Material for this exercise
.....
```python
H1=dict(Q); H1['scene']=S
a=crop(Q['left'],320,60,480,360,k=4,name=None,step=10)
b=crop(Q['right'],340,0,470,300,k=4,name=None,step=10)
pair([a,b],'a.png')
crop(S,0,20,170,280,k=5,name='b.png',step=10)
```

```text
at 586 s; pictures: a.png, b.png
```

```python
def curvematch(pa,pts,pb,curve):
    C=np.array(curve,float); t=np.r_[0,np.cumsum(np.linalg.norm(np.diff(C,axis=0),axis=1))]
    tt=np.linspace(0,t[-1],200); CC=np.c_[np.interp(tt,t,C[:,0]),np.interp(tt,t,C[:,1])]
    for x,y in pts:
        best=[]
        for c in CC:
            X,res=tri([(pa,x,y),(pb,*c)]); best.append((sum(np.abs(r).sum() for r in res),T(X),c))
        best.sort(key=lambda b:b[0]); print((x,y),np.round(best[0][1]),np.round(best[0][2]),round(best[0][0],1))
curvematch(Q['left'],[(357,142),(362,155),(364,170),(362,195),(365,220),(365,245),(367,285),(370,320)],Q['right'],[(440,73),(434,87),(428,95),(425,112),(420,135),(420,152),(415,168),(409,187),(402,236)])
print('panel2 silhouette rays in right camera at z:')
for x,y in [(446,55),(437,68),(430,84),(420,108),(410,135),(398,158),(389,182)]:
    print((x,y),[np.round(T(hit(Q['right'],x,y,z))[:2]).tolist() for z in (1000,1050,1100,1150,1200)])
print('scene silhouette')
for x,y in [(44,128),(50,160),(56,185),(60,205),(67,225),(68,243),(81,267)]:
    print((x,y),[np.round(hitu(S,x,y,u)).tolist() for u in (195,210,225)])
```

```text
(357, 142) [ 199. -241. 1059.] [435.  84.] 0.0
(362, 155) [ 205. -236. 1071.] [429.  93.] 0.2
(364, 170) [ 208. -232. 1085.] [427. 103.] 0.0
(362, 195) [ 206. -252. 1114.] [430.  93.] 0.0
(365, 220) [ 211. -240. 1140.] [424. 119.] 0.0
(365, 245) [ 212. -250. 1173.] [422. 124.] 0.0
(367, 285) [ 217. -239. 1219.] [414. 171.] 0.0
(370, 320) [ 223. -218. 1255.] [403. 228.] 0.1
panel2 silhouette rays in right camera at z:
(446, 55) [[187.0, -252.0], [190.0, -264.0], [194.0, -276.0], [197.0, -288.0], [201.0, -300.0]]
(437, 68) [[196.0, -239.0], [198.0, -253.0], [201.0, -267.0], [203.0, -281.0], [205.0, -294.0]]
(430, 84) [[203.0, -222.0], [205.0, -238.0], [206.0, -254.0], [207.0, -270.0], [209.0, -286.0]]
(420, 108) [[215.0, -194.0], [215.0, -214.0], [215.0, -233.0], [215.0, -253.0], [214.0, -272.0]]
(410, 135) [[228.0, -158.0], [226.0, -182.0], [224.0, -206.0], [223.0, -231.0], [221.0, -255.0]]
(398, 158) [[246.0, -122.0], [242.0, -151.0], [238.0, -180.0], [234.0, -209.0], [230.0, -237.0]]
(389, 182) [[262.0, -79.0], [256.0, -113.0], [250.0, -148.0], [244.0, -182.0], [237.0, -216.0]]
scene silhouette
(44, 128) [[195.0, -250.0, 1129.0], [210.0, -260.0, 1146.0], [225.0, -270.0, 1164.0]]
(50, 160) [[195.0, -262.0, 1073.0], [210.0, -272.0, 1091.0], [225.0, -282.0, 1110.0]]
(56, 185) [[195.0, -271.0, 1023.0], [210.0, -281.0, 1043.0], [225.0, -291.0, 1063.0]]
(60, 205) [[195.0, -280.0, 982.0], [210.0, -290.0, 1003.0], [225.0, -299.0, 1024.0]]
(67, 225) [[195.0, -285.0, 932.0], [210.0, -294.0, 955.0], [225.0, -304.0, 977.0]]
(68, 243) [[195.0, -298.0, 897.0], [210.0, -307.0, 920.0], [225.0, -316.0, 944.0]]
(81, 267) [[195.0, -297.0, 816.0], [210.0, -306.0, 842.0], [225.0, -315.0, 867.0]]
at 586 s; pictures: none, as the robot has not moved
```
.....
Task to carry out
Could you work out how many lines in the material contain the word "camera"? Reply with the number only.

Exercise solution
2